“Kids seem to have all the time in the world—but adults don’t. Even with an established routine, time is an abstract concept, especially to young children, so you can hardly expect them to share your sense of urgency. The solution: Get a timer. The bigger the numbers and the louder the ding, the better!” – Nanny Stella, Nickelodeon Parents Connect
If you use a timer, I know what you’re probably thinking, because I wrestled with it, too: “Why pick apart a tool that’s working for us when you could be offering constructive advice? What could possibly be wrong with using timers? They help us set limits and deal with transitions more gracefully, and our kids love them.”
On the surface, timers are fun, effective, and innocuous, and I would certainly never criticize parents for using them. But my belief is that timers can also wind up (no pun intended) getting in our way, undermining a parent’s ultimate goals. So I’m hoping you’ll hear me out (and feel free to disagree).

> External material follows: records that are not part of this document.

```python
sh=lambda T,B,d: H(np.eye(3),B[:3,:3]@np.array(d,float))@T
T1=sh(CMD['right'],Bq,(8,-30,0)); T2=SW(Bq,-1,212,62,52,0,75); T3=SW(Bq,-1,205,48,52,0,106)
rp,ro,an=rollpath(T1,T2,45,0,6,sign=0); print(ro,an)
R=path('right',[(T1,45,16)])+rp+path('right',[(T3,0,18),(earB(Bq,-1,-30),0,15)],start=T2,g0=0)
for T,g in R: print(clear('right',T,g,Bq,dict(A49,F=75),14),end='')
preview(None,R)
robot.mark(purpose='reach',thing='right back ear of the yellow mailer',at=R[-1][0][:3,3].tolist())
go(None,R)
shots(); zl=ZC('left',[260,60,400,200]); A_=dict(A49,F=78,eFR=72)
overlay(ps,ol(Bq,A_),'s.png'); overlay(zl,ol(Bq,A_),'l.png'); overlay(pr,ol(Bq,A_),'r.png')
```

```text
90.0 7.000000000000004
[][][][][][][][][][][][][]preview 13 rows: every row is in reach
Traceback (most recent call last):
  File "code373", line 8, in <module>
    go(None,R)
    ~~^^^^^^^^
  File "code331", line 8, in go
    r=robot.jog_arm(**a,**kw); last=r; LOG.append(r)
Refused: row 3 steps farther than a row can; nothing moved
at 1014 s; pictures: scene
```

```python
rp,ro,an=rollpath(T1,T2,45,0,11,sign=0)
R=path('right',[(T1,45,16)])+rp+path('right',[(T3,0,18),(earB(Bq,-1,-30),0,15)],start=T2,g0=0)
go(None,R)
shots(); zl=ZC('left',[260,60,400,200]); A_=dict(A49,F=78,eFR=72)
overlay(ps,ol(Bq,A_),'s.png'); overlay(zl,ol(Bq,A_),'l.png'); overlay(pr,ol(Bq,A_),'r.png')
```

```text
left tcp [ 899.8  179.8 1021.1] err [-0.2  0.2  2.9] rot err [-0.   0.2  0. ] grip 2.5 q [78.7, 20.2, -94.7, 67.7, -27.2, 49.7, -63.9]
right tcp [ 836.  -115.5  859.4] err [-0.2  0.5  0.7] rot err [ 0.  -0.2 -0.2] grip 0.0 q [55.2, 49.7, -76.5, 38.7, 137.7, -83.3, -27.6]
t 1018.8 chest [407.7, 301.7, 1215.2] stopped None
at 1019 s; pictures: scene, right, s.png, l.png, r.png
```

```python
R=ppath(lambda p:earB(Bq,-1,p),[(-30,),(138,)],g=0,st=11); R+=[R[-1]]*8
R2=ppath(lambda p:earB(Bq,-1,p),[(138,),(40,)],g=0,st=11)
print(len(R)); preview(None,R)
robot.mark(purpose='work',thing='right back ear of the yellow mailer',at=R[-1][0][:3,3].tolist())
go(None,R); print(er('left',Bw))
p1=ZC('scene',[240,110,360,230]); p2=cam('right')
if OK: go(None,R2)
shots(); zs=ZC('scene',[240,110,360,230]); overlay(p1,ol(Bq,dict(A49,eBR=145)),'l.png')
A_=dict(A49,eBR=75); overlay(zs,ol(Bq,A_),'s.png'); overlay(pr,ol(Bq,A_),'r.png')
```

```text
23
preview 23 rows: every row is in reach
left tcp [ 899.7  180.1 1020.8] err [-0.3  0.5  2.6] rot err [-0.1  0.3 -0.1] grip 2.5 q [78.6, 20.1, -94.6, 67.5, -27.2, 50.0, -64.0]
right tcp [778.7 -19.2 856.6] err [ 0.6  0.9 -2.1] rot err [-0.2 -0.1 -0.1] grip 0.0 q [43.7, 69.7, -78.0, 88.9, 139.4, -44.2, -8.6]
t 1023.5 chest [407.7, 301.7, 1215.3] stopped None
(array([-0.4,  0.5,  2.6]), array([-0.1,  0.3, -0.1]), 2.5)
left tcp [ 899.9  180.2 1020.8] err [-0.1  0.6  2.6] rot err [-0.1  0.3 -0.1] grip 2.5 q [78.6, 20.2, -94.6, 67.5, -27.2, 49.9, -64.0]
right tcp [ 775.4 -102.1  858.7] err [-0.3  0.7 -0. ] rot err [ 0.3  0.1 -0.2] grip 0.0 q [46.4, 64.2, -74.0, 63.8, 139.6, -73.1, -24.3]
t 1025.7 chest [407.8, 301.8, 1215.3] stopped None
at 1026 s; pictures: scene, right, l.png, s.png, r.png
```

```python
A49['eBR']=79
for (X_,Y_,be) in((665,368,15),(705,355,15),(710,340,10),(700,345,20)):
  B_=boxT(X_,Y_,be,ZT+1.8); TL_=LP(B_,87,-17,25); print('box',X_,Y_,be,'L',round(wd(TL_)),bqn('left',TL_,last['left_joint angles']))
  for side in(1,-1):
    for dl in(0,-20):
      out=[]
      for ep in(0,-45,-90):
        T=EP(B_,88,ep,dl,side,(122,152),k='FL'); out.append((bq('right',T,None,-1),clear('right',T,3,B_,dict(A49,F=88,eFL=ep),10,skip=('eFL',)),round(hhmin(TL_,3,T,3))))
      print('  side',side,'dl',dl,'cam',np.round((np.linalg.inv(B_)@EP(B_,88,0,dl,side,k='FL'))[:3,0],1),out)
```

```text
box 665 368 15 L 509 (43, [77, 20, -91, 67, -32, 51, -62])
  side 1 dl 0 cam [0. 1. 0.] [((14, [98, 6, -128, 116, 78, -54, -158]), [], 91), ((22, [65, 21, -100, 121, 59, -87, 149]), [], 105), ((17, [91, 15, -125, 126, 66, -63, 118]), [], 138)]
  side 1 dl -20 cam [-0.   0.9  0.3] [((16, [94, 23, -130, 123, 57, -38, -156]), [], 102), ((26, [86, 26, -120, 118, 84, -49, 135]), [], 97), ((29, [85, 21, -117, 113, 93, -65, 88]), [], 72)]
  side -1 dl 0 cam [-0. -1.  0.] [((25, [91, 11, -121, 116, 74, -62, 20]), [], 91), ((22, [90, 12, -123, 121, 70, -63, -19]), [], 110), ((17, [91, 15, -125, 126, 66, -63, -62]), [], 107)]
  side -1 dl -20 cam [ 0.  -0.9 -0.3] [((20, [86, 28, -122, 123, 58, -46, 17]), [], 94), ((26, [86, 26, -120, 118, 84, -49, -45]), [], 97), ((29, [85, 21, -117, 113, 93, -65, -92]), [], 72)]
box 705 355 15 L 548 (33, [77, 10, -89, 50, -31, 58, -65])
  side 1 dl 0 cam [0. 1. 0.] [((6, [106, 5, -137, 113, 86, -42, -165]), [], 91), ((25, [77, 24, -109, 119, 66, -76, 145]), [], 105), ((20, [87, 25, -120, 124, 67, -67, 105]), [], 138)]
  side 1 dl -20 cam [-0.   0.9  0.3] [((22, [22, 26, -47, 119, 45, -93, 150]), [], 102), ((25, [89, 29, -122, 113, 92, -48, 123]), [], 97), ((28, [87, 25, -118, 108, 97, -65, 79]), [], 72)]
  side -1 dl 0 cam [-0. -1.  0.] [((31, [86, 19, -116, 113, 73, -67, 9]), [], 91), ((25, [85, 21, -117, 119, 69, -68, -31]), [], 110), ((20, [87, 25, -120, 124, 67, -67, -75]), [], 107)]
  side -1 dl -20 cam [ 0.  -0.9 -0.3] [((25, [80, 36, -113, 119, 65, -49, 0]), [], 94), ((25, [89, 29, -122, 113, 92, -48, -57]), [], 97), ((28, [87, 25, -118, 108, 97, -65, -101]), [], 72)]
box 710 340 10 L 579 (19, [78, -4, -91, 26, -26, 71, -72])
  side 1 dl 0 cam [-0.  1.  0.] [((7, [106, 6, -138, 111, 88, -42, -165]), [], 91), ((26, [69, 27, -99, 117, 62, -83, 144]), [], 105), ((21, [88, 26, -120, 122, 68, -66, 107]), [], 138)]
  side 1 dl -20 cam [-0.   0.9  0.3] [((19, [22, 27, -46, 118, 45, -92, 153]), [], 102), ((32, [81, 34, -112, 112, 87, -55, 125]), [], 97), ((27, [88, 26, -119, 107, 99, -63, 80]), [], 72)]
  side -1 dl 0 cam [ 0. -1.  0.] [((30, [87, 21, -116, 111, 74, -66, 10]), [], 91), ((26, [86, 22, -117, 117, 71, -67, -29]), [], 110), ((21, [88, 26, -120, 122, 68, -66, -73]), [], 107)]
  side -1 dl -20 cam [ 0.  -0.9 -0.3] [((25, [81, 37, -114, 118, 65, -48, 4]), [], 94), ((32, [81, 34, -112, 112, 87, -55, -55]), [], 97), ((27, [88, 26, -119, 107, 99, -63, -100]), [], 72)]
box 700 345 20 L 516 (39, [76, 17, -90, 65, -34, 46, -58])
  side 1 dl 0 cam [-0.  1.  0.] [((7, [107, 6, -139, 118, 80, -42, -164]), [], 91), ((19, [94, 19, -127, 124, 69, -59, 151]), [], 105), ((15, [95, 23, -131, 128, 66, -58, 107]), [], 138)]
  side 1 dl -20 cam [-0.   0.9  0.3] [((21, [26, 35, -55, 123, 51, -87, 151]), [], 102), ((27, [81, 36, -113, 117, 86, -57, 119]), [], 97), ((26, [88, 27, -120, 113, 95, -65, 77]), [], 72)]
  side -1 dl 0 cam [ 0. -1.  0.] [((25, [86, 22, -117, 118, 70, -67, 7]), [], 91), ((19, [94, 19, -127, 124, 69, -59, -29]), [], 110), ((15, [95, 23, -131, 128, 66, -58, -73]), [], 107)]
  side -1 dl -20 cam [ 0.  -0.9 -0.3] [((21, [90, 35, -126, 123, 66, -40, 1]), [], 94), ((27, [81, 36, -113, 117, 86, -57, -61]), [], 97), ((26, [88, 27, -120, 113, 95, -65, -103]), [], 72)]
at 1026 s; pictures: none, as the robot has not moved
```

Finding our rhythm as competent leaders
Establishing ourselves as the confident, empathetic leaders our children need takes experience and plenty of practice. Setting limits and garnering cooperation are not anyone’s favorite aspects of parenting, nor do they come naturally to most of us. So the appeal of a device that can play the bad guy and say it’s time to stop playing outside on a warm summer evening is certainly understandable. But is it wise?
Personally and as a parent coach, I’ve noticed that the more we practice confronting head-on our children’s resistance to our limits, the more we get used to facing, accepting and acknowledging their displeasure. Over time, it gets easier, and we become more confident in our gentle leadership role. A timer in the mix to offset the “blame” is a crutch we don’t need and can inhibit our progress in this area.
Like my mentor Magda Gerber, I am not a fan of child care gimmicks of any kind, which is one reason (of many) that I avoid gadgets like walkers, jumpers or bumbos; nor do I use bribes, tricks, sticker-charts or even kiddie terminology like “time-out”, “use your words”, “big feelings” or “babywearing”.
This may seem extreme, but I want everything I say and do in regard to my child to remind me 24/7 that he or she is nothing less than a whole person. I need the path of our person-to-person relationship to remain clear. It’s hard enough to stay on track when there is such an astonishing lack of support in our society for respecting our youngest kids.
A reliable barometer for discerning whether a term or tactic is respectful is to ask ourselves if we would use it with an adult: Would we use a timer with anyone but a child or an egg? (DING!) “Time’s-up for lounging around, Sweetheart, come help with the dishes!”
Your time has expired
“Timers help give your kids a sense of time, and be more aware of the concept of time. This can only benefit them in the long run, not to mention help nip some of your daily battles in the bud now!” – Nanny Stella
Yes, a reasonable sense of time is important and good ‘in the long run’, but why the big rush to instill the concept at such an early age? I remember a concerned friend complaining that her child’s Kindergarten used timers to move the children from learning center to learning center every five minutes which, unsurprisingly, unnerved her child rather than teaching him anything (except that school is impossibly stressful).
I’m sure that would be my reaction, as well, even as an adult. I imagine hearing that tick, tick, tick sound in anticipation of a loud ding, and I get anxious. (Might also explain why I’m rattled by Jack-in-the-boxes.) And this distracting, panicky feeling would certainly kill the joy of any activity or train of thought I might be involved in. Perhaps timer-time is worse than no time at all.
One of the many mountains of things I treasure about young children is the total communion they have with time being relative. Kids lose themselves in time all the time and can inspire us to release ourselves from clocks, slow down and join them. Why hurry children to learn the meaning of time when ignorance is such bliss?